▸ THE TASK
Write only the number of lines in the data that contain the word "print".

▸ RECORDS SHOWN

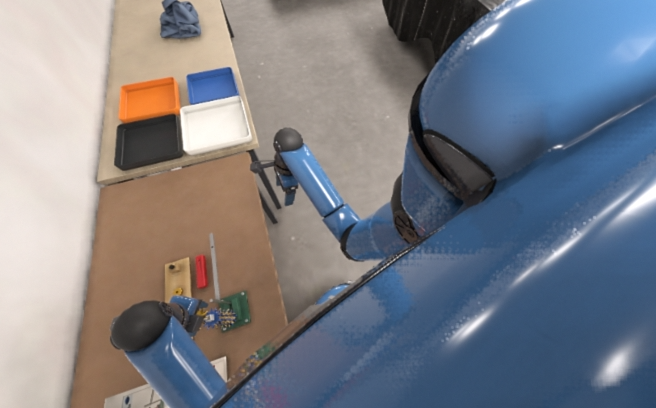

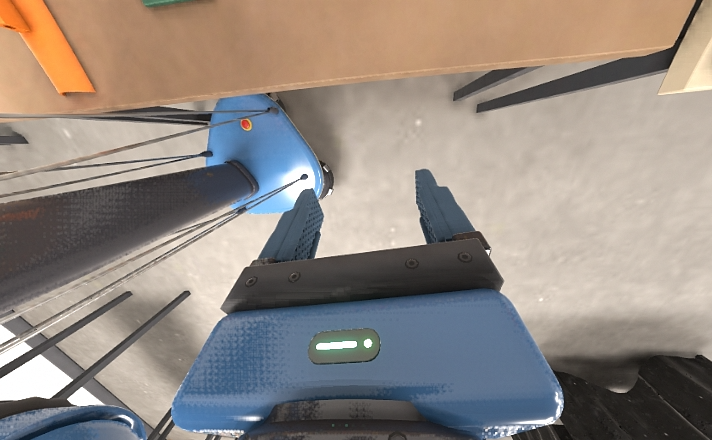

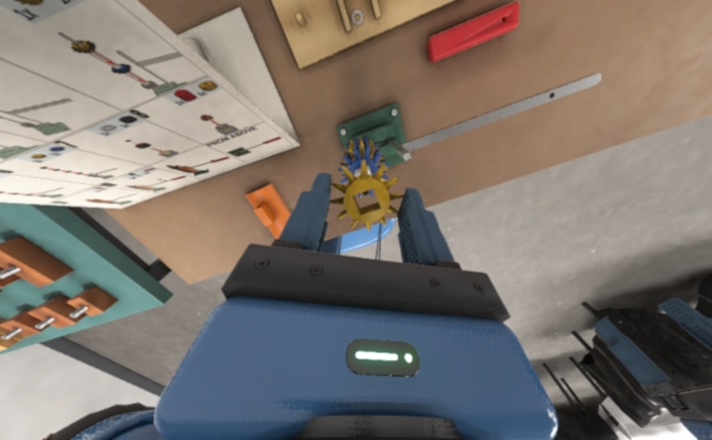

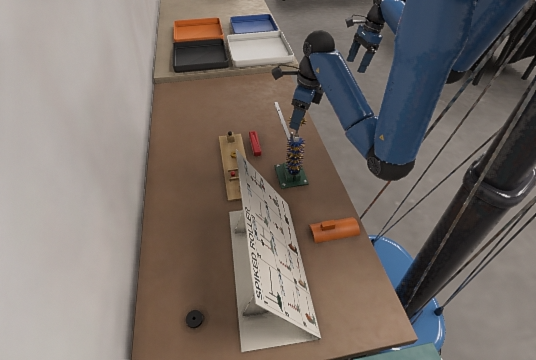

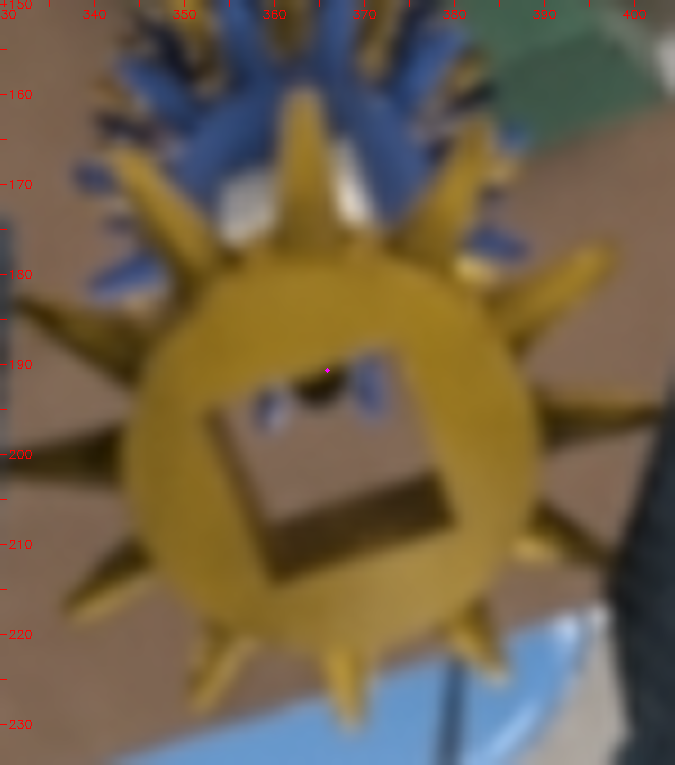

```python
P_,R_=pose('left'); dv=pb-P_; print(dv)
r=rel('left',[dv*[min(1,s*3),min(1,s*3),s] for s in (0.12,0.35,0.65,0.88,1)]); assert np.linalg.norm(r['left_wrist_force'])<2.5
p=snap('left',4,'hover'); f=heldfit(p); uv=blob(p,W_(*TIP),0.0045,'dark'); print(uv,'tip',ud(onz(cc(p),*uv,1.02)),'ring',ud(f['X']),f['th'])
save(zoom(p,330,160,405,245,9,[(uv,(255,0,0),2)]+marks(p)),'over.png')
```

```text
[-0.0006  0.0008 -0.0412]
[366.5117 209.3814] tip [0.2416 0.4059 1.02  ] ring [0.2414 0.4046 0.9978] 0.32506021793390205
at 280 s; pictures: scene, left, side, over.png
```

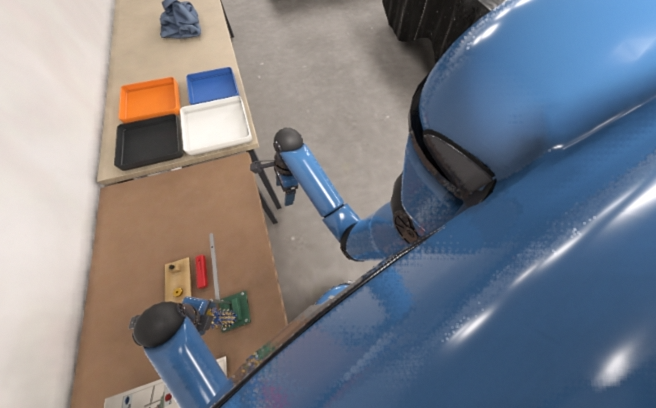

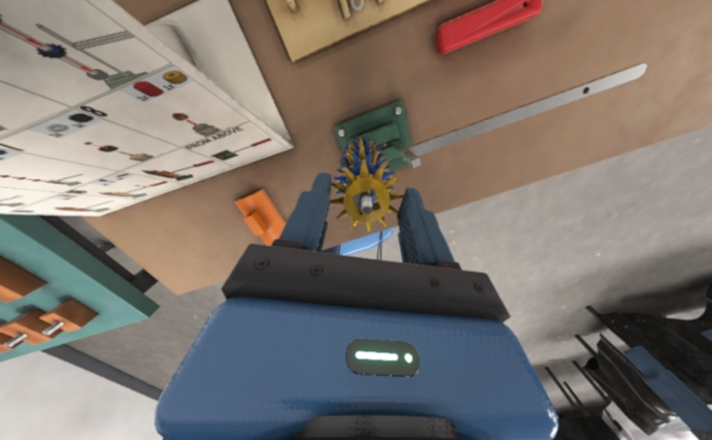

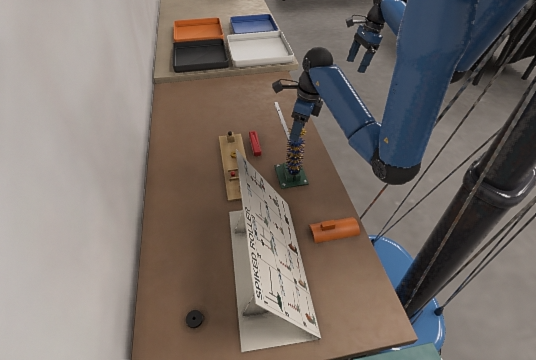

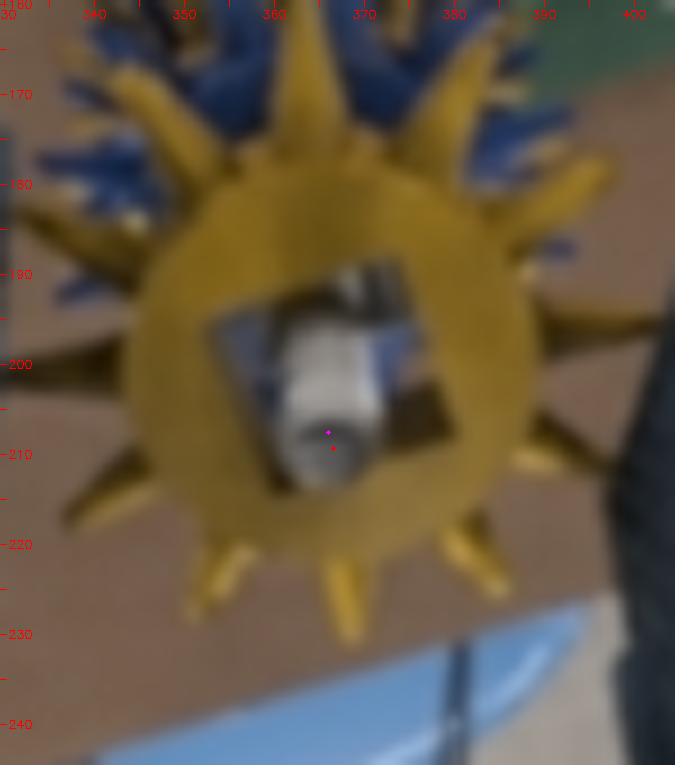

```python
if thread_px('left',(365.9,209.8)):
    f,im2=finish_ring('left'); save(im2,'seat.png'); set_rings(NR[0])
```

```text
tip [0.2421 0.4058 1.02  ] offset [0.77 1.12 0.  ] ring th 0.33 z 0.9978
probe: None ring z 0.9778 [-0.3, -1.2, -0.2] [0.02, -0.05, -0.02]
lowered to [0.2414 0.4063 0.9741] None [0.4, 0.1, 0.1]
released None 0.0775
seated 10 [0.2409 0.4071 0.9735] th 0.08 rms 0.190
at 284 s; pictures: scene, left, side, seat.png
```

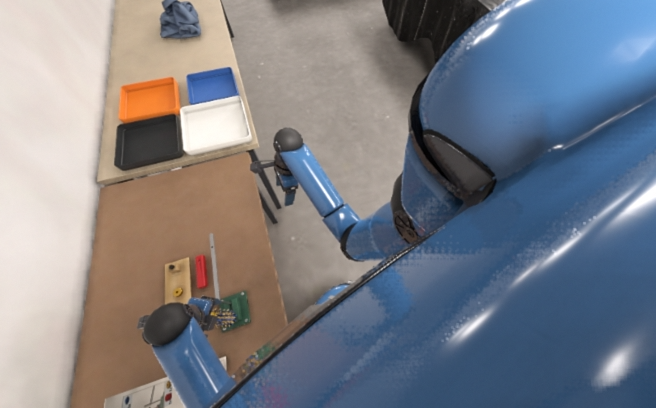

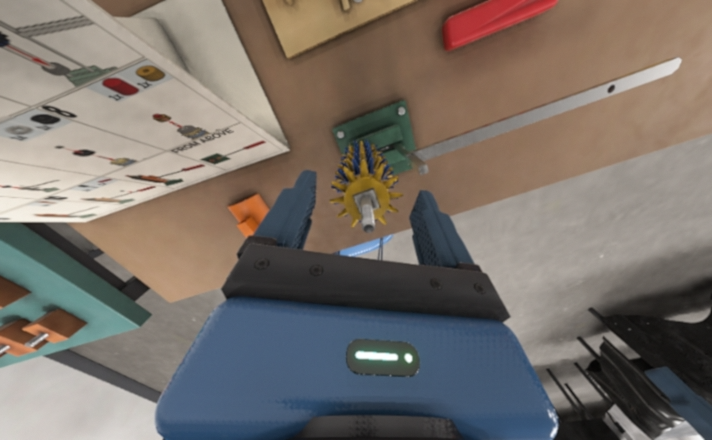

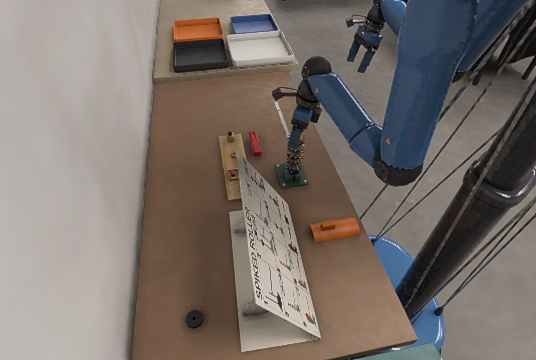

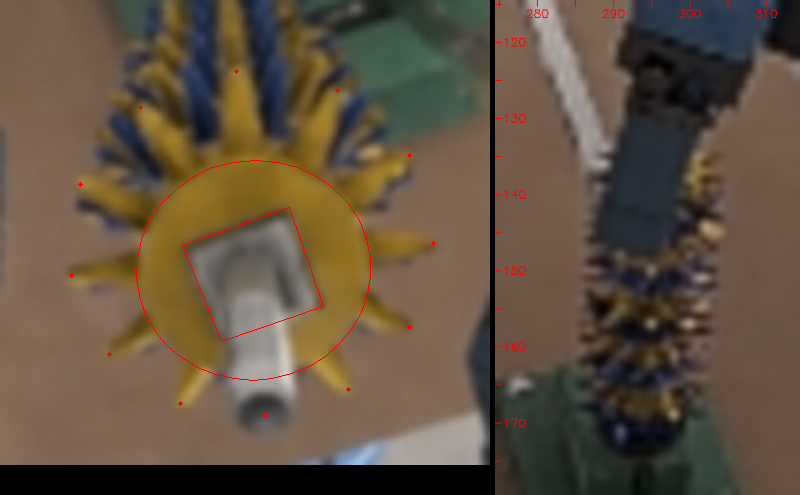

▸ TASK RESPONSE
2